Женщина была явно испуганна и очень встревожена за собеседника, но тот на её замечание лишь горько рассмеялся.
– Думаешь, я не знаю?
– к его голосу добавились неприятные булькающие звуки, напоминающие звучание утопленной волынки.
– Говорю же, давно это, уже привык.
– Да что же ты сразу не пришёл?
– взволнованная помощница не желала слушать знакомца, причитая испуганной курицей.
– Что-нибудь да придумали бы. У нас вон пол-этажа таких, красавцев, лежит, а вторая половина ещё краше. У некоторых уже и сошло совсем. Да как же так, молодой совсем, красивенький какой... был.
– Был да сплыл, баб Дара, - решительно прервал её рыдания таинственный "красавец".
– Я по другому делу. Ты, говорят, отворотное делаешь. Мне позарез нужно. Сил дольше нет. Изведусь скоро совсем.
Чужак тяжело вздохнул, и Редольф даже немного посочувствовал несчастному, умудрившемуся нарваться на неуравновешенную дамочку, что решилась на такие радикальные меры. Всем было известно, что в случае сопротивления не совсем легальным чарам, несчастный объект чьей-то страсти будет страдать сильнее, чем в застенках славной инквизиции.
– Так когда ж это?
– сочувственно пролепетала ушлая бабка.
– Неужель, приворожила какая вертихвостка, пока рожа целая была, а как покалечило тебя, так и за порог выставила, чтоб глаз не мозолил?
– Если бы, - невесело хохотнула жертва приворота.
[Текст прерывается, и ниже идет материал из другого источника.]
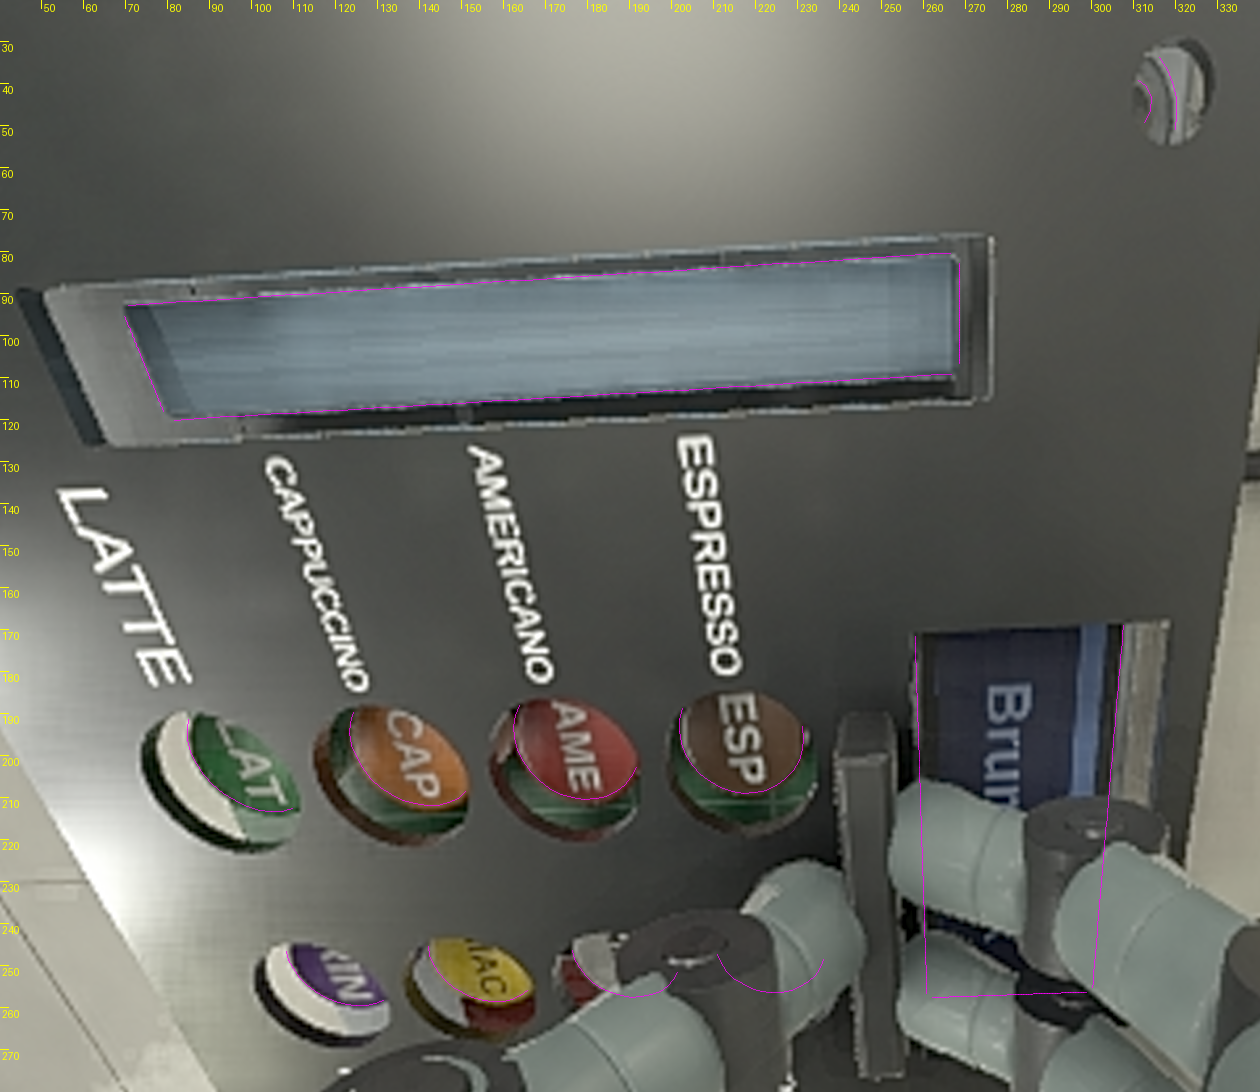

– Тогда бы её и саму можно было заставить отворотное варить, всё же травница. Да и эффективнее было бы, сама знаешь. Нет её в живых. Прирезали: слишком наглая была. А мне мучайся. Так даже на могилку не пойдёшь, чтобы земли набрать - нет её нынче. Не спрашивай, как, а как привороженный, тебе говорю, что даже трупа от этой стервы не осталось ... её в ... и гриву.
– Плохо. У меня на руках универсального состава нет, варить придётся. Потерпишь, или могу за пару кристаллов у нашего диагноста выменять, он всё равно пару бутылок завсегда на технические нужды списывает.
Было понятно, что собеседник явно колеблется и государственным реестровым составам, что присылались в стандартном наборе настоек, не доверяет. Очень, кстати, правильно делает: травы и реактивы для них всегда закупались самые дешёвые, чтобы побольше выторговать на разнице, при этом беспощадно вредя качеству.